5

Context and question

I have a raster layer with slopes in percent and used the least cost path plugin in QGIS to calculate the least cost path from start to end. I try now to understand what the attribute value total_cost = 1428.691 in the resulting line layer represents. How is total_cost calculated? This is probably software independet, but I used QGIS 3.30.0. Here the project and data can be found (all in one Geopackage file, 376 kB).

What I tried

  1. My first idea was that it simply sums up the slope values of all cells touched by the path (sum of values in line 2 of all yellow cells in the screenshot below). To simulate this, I converted the raster to a polygon grid with same CRS (EPSG:2056), extent and resolution (0.5 m). I used select by expression to get all cells intersecting with the path (highlighted in yellow below), then created the sum of slope attributes of all selected cells. This resulted in a value of 2111.342, so ca. 33% larger than the total_cost of the least cost path.

  2. My second try was to weight the slope by the length of the path inside each cell: so the slope of cells that are only marginally touched by the path are less weighted than cells where the path passes throught the whole cell. I calculated the length of the segement the least cost path passes through the cell (first line in the labels below), multiplied this with the slope value. This value is the third line in the screenshot. I then summed up the results for all yellow cells. Here, I got a value of 715.900, about 50% of the total_cost.

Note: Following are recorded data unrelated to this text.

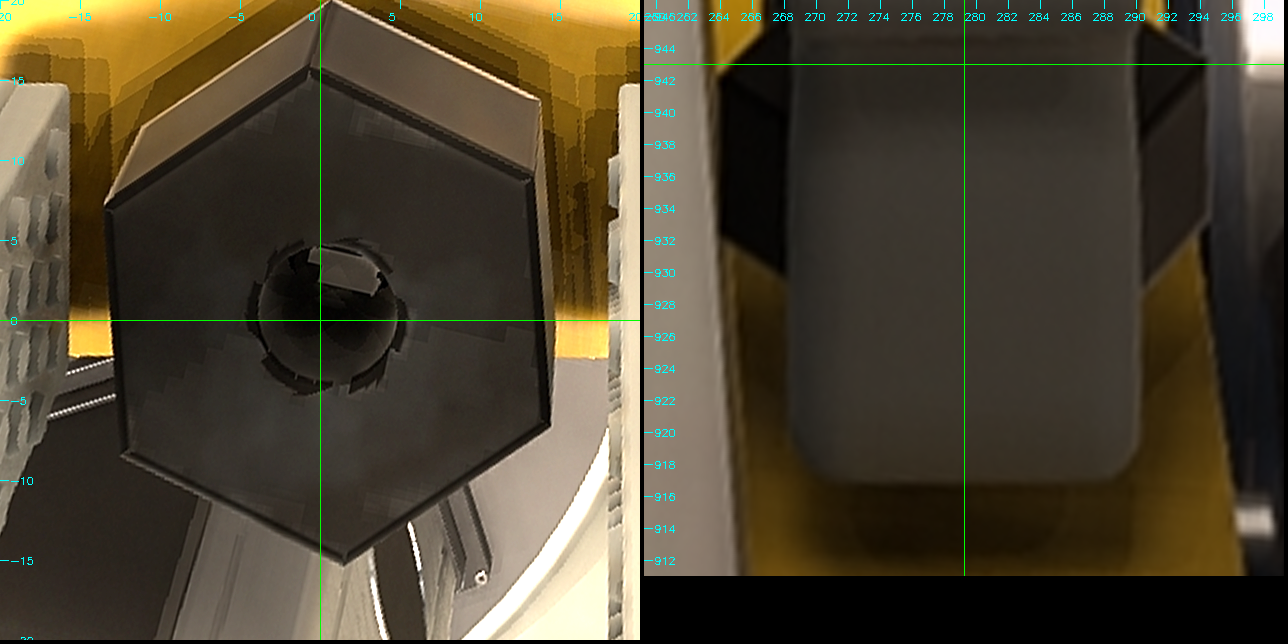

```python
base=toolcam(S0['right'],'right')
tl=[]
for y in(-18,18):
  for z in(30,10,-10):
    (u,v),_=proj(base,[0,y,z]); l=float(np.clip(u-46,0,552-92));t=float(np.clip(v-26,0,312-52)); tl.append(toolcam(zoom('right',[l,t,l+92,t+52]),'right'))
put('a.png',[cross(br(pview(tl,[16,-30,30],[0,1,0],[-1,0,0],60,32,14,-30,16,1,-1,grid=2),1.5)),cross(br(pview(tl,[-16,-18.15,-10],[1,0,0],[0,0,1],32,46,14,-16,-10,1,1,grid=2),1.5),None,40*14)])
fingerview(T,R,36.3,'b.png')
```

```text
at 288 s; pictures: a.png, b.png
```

    Both approaches do not produce the same value as total_cost. So how is total_cost calculated?

Screenshot

red line= least cost path; blue cells=slope raster; yellow/selected cells=cells intersection with the least cost path; Labels represent: 1st line: length of the least cost path inside the current cell, 2nd line: slope of the current cell (in percents); last line: length multiplied by slope: enter image description here

1 Answer 1

4

The plugin uses the Djikstra algorithm.

For orthogonal directions (up, down, left, right), the cost to move between two pixels is:

(pixel 1 + pixel 2) / 2

For diagonal pixels, it's:

sqrt(2) * (pixel 1 + pixel 2) / 2

Each cost is accumulated.

Below is a simple example using your slope data.

Total cost between below two points == 761.389

enter image description here

enter image description here

Slope values:

414.854095458984
116.551086425781
115.511352539063
110.033432006836
111.751174926758

Total cost ==

sqrt(2) * (414.854095458984 + 116.551086425781) / 2
+
(116.551086425781 + 115.511352539063) / 2
+
(115.511352539063 + 110.033432006836) / 2
+
sqrt(2) * (110.033432006836 + 111.751174926758) / 2
2
  • This returns exactly the value I have. I only have to leave out the second last yellow cell at the bottom left with values 0.2 /12.806 / 2.2. Since the end-point is not in the middle of o pixel, the least cost path passes through this cell, but for calculation it seems start/end-points are snapped to pixel centroids and the last segment of the least cost path at the bottom left in fact is just a diagonal and does not cross the mentioned cell. Visually, when the line is drawn, it looks as if the cell is crossed, however. This is good to konw.
    – Babel
    May 7 at 15:31
  • 1
    Don't forget that slope may not be the best way to model cost of traversing a pixel. I.e. it can be less costly to go down gentle hills than up and slope doesn't account for that, see Tobler's hiking function.